Anthony Towns [ARCHIVE] on Nostr: 📅 Original date posted:2015-10-27 📝 Original message: On Wed, Oct 28, 2015 at ...
📅 Original date posted:2015-10-27
📝 Original message:
On Wed, Oct 28, 2015 at 06:03:25AM +1030, Rusty Russell wrote:
> Anthony Towns <aj at erisian.com.au> writes:
> > C. Without lightning, as bitcoin adoption increases, either fees rise,
> > or number of transactions per block increases proportionally. If
> > 1% of people know about bitcoin, and use it whenever it's cheap;
> > then 2% of people knowing about bitcoin gives twice as many
> > transactions at any given price level.
> Metcalf's law? Both sides need to "know about bitcoin".
I think Metcalf's law would be a lower bound -- you're more likely to
adopt bitcoin if the people you transact with use bitcoin, so they're
not independent. ie,
P(tx via bitcoin | bitcoin is cheaper than alternatives)

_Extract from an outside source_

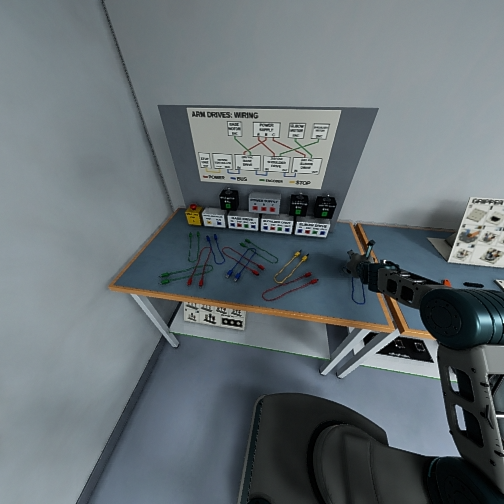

= P(consumer can use bitcoin) *
P(merchant can use bitcoin | consumer can use bitcoin)
If those are independent and P(consumer)=P(merchant), you get Metcalf's
law. If P(merchant|consumer)=1 you get my assumption above.

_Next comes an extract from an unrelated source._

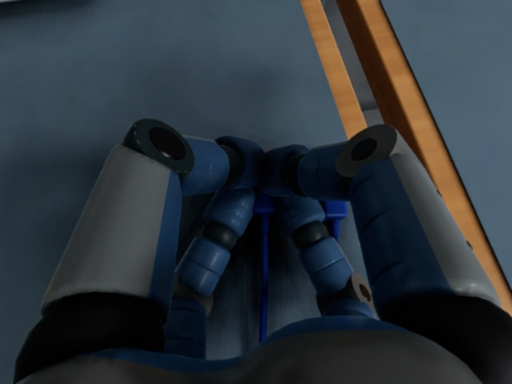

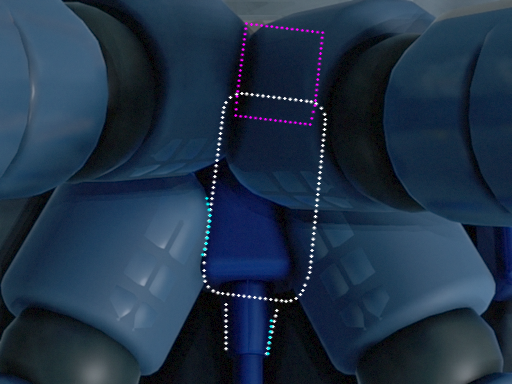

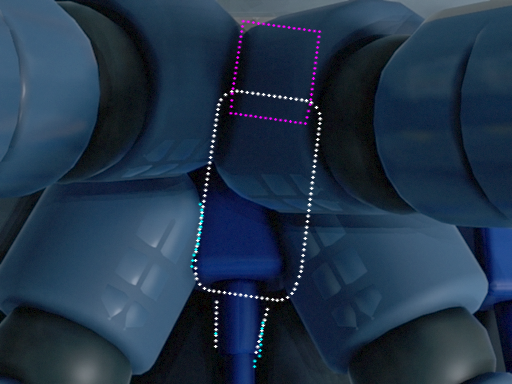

I assume reality would be somewhere in between; because I think once
a merchant had a few customers asking for bitcoin they're more likely
(though not certain) to offer it as a payment method. Getting an actual
model would probably depend on what marketing strategy was undertaken
for lightning.
> Say: 1 billion people, each initiating 100 txs per year. But only 1%
> know about bitcoin, so those 10M can only use it for 1 of their annual
> transactions. At 2%, 20M can use it for 2 of their annual transactions...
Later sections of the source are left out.